L’expérience d’un participant français : entre introspection et transformation
Mathieu Lagarrigue, comédien de 57 ans, est devenu un habituel de ces retraites espagnoles : « J’ai toujours voulu vivre une expérience psychédélique encadrée, mais je n’avais pas eu l’occasion de le faire en Amérique latine. Un jour, je suis tombé sur un teaser sur Facebook présentant un centre de retraite en Catalogne, et je me suis laissé tenter. »
Malgré une certaine appréhension liée à la caution de 200 euros, tout s’est finalement très bien passé. « L’endroit est magnifique, à flanc de colline, avec une piscine, et j’ai été très bien accueilli. » Pour quatre jours et trois nuits, avec logement en dortoir et nourriture végétarienne inclus, il a payé 570 euros.
Le centre FloreSiendo de San Pol De Mar
Ce qu’il pensait être une simple curiosité s’est transformé en quête spirituelle : « Je me suis rendu compte que j’avais beaucoup de choses à lâcher, car on n’est pas toujours conscient de tout ce que l’on porte. » À son retour en France, les proches ont remarqué la transformation. « Ma vie n’est plus la même, j’ai l’impression de m’être dépouillé de plein de choses dont je n’avais pas conscience. Ma fille m’a dit : j’ai retrouvé mon papa d’avant, plus léger, plus insouciant ».
Un cadre encore flou en Espagne
En Espagne, l’ayahuasca évolue dans une véritable zone grise juridique. Contrairement à la France ou à l’Italie, où cette boisson amazonienne est strictement interdite, la législation espagnole ne prévoit pas de disposition spécifique. « La convention de 1971 interdit le DMT synthétique, pas le DMT naturel contenu dans l’ayahuasca », explique Oscar, avocat spécialisé.
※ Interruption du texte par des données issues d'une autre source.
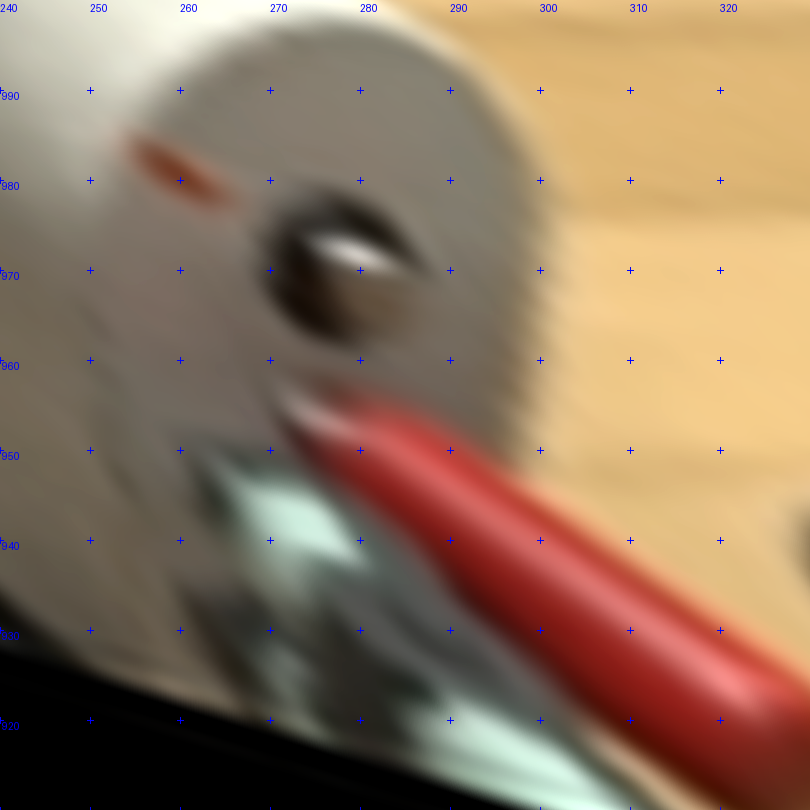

Cette distinction a façonné une tradition juridique particulière : « Depuis vingt ans, il n’y a pas de condamnation. »
Pour autant, la substance n’est pas totalement tolérée. « En Espagne, il y a des autorités qui considèrent la substance comme dangereuse et il y a déjà eu des arrestations », nous précise Oscar Palet Sanandreu, avocat spécialisé en Droit Pénal International et Indigène. L’Agence espagnole du Médicament et des Produits Sanitaires (AMPS), qui délivre des licences pour la culture du cannabis, ne reconnaît pas l’ayahuasca comme une drogue, ce qui empêche toute réglementation claire. Résultat : les centres organisant des cérémonies fonctionnent souvent comme des associations ou structures autonomes, à l’image des clubs de cannabis. « En cas d’intervention ou d’action pénale, les participants ne seront pas condamnés ; ce sera celui qui distribue qui sera condamné, pas le consommateur. »
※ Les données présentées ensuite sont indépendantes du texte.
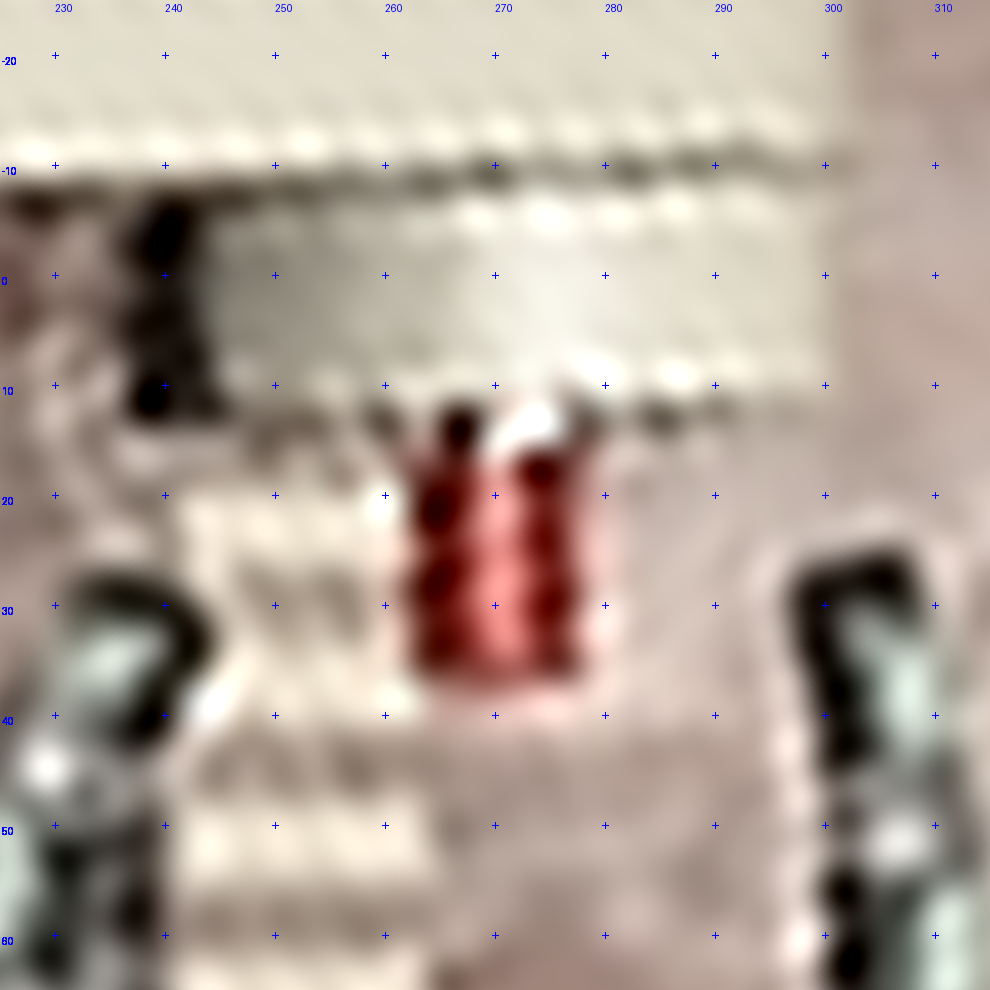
Les organisateurs de retraites spirituelles, eux, évoluent sous une menace latente. « Ils peuvent craindre une opération policière et un procès juridique qui finira certainement sur un non-lieu », commente l’avocat, qui souligne la nécessité de régulariser ces pratiques : assurances, déclarations de santé, encadrement sérieux. « Il faut faire attention à qui prend la substance, car il y a eu des cas de mélange de drogue entre l’ayahuasca et la cocaïne, par exemple, avec des réactions dangereuses ». Le manque de régulation et les risques entourant la pratique n’effraient toutefois pas les Français qui sont de plus en plus nombreux à traverser la frontière pour suivre ces retraites. En Catalogne, ils représentent environ la moitié des visiteurs.